PASURUAN, RadarBangsa.co.id – Satuan Polisi Pamong Praja (Satpol PP) Kabupaten Pasuruan kembali melakukan penertiban terhadap penjualan minuman keras (miras) yang masih bebas dijual di wilayahnya. Operasi terbaru digelar Selasa (9/9/2025) di Toko Ultra, yang terletak di Pertokoan Delta Permai, Komplek Terminal Pandaan, aset milik pemerintah daerah.
Penjualan minuman keras di Kabupaten Pasuruan diatur melalui Peraturan Daerah Nomor 10 Tahun 2009 tentang Pengawasan, Pengendalian, dan Penertiban Peredaran serta Penjualan Minuman Beralkohol. Meski aturan sudah jelas, sejumlah toko masih nekat menjual miras, yang berpotensi membahayakan generasi muda dan menimbulkan gangguan ketertiban umum.

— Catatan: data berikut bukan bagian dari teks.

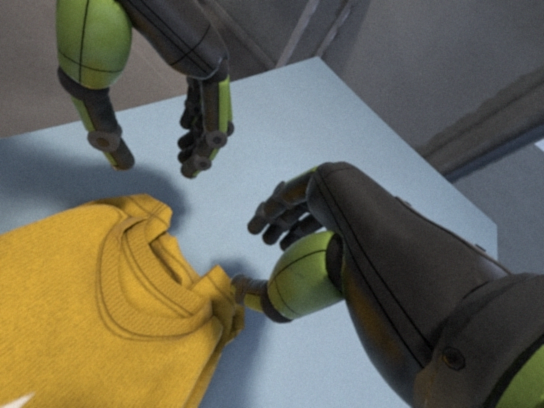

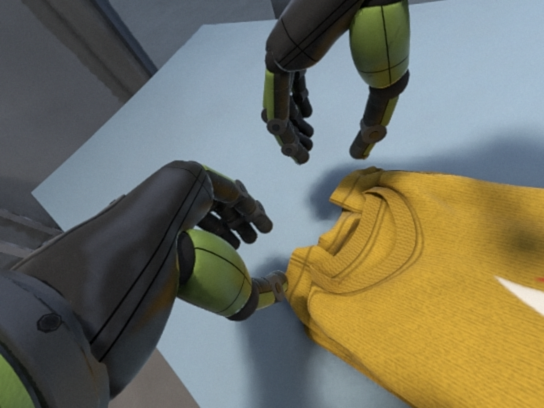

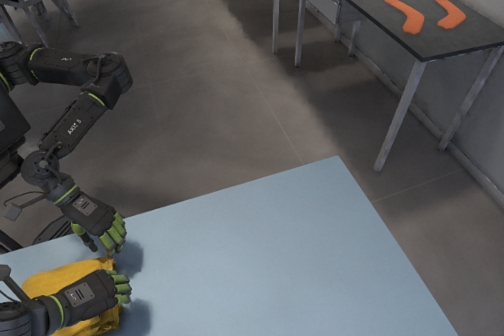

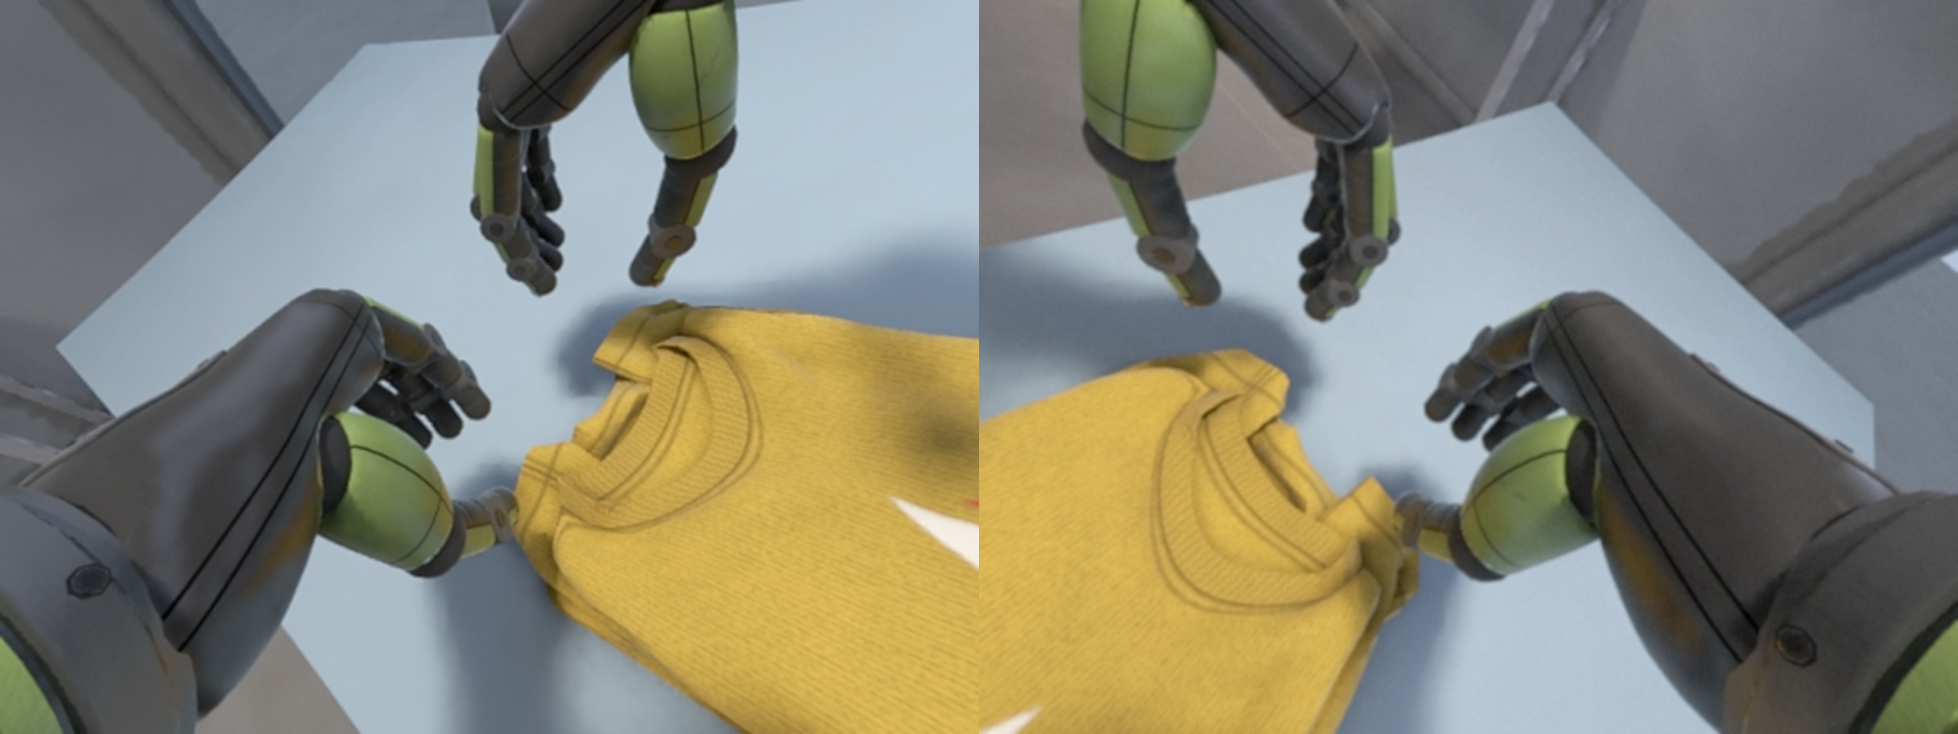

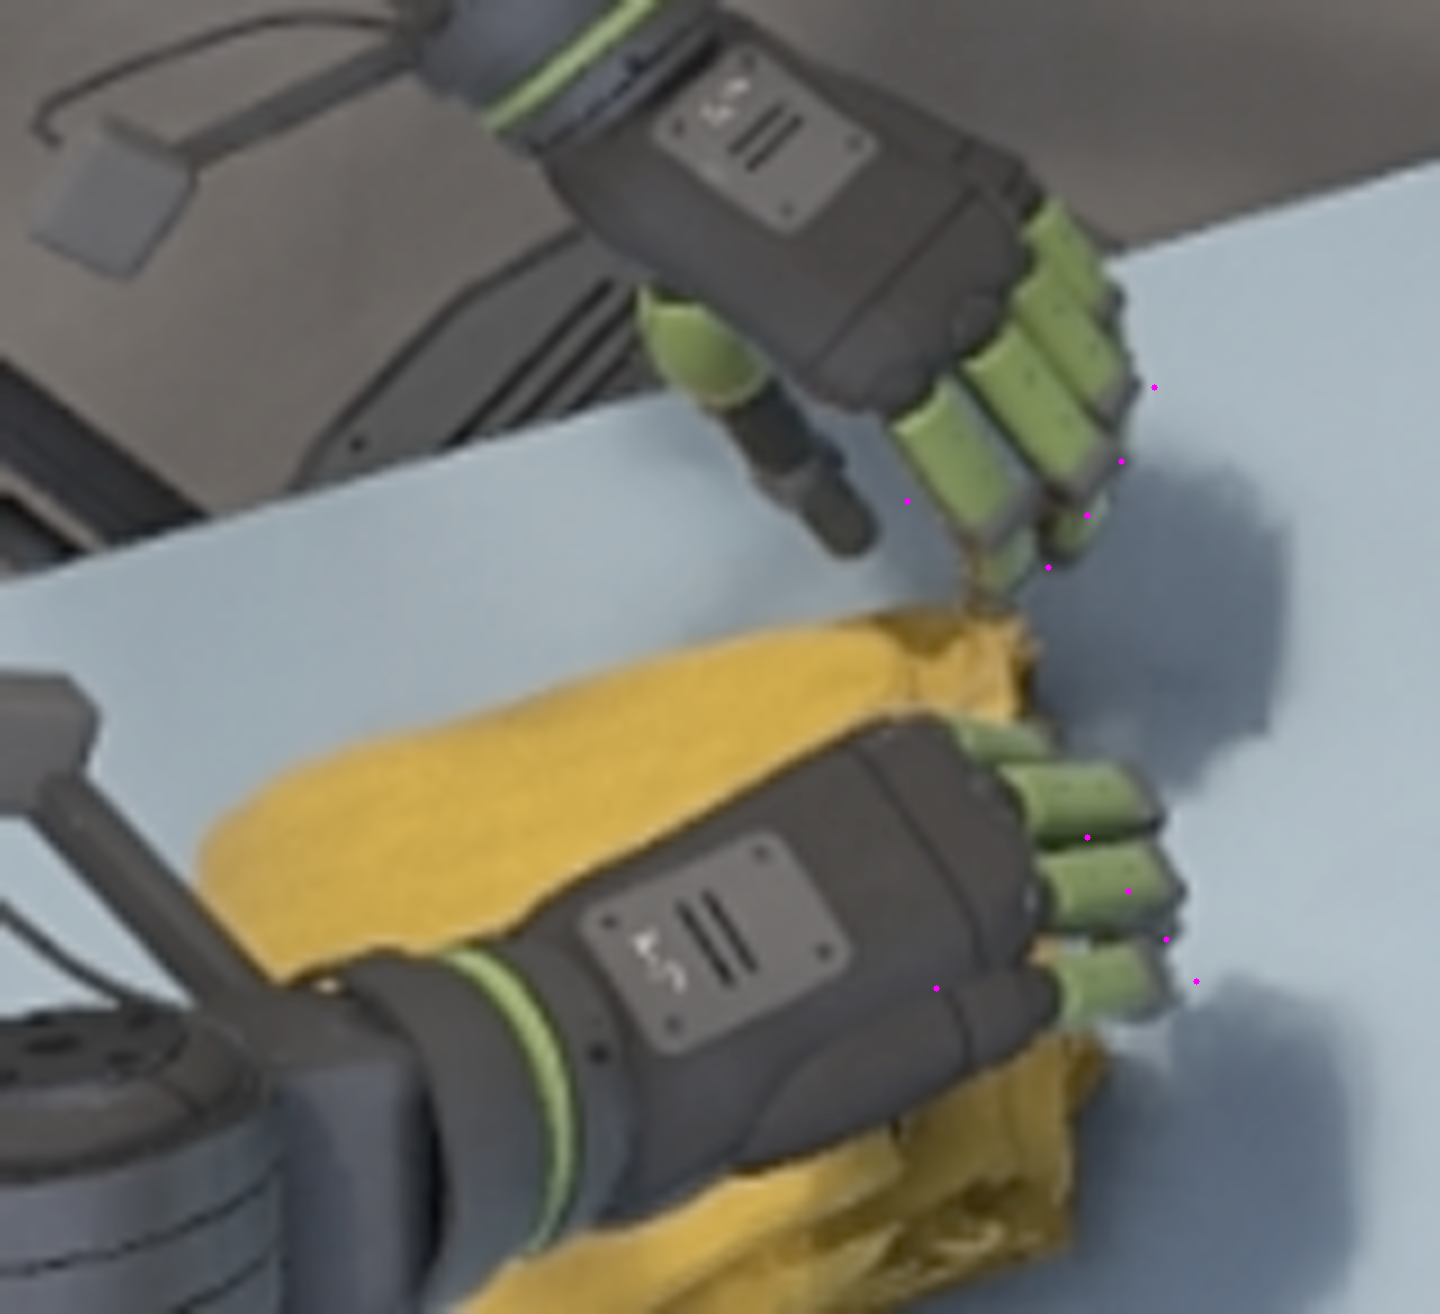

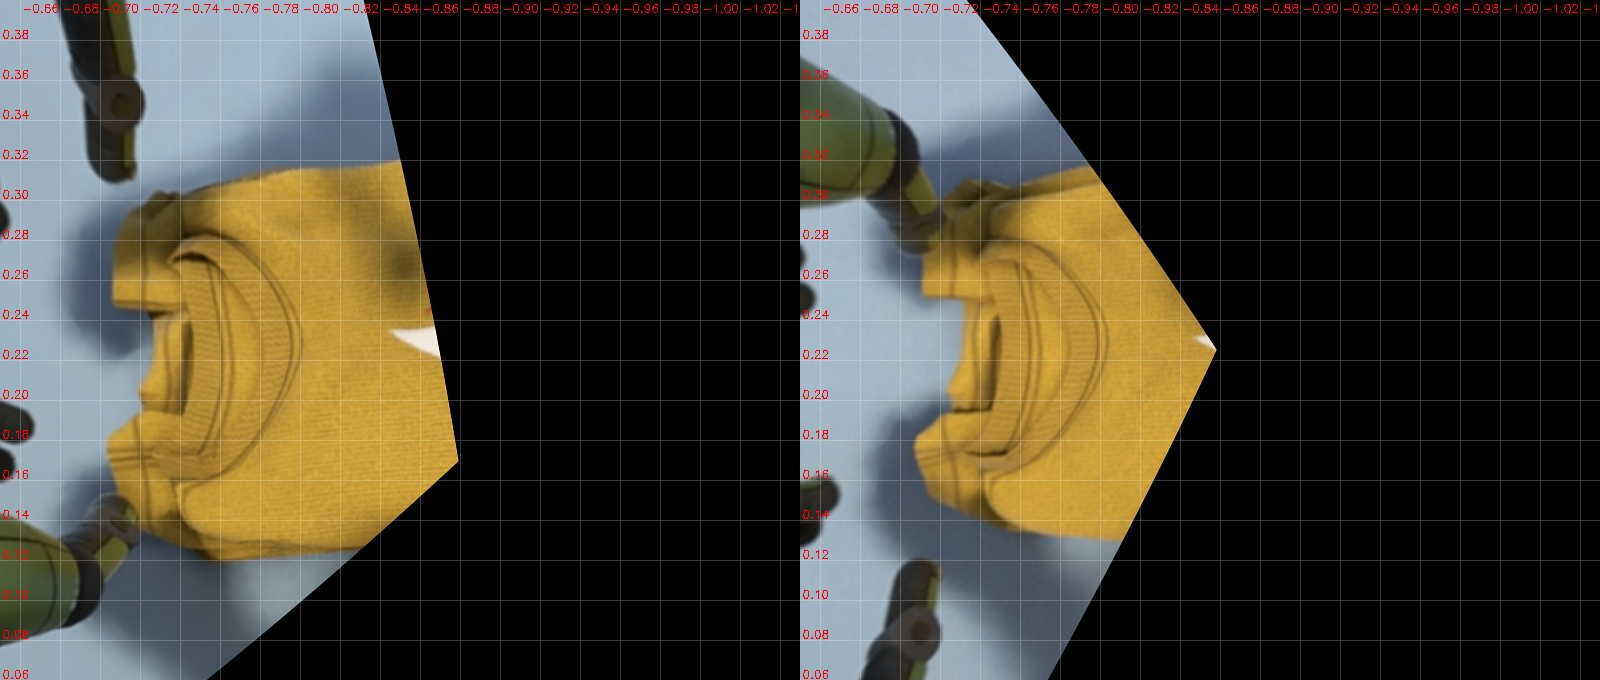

Kepala Satpol PP Kabupaten Pasuruan, Rido Nugroho, mengatakan penertiban dilakukan setelah pihaknya menerima laporan masyarakat mengenai aktivitas penjualan miras di Toko Ultra selama hampir sebulan terakhir. “Awalnya dapat laporan dan kita tindak lanjuti keberadaannya, terbukti menjual miras berbagai merk dan langsung kita sita kemarin,” ujar Rido.
Sebelum tindakan tegas, Dinas Perindustrian dan Perdagangan (Disperindag) telah memberikan teguran kepada pemilik toko, yang diketahui berinisial R. Namun, teguran tersebut tidak diindahkan, sehingga Satpol PP melanjutkan dengan penindakan.
Hasil penertiban pada Senin (8/9/2025) mencatat penyitaan sebanyak 1.683 botol miras, mulai dari kelas rendah hingga premium. Ironisnya, meski sudah ditertibkan, pemilik toko diduga kembali menjual miras, sehingga petugas kembali melakukan penyitaan dan berhasil mengamankan 147 botol dari berbagai merk. “Kami duga bandel, ya kami tertibkan lagi,” tegas Rido.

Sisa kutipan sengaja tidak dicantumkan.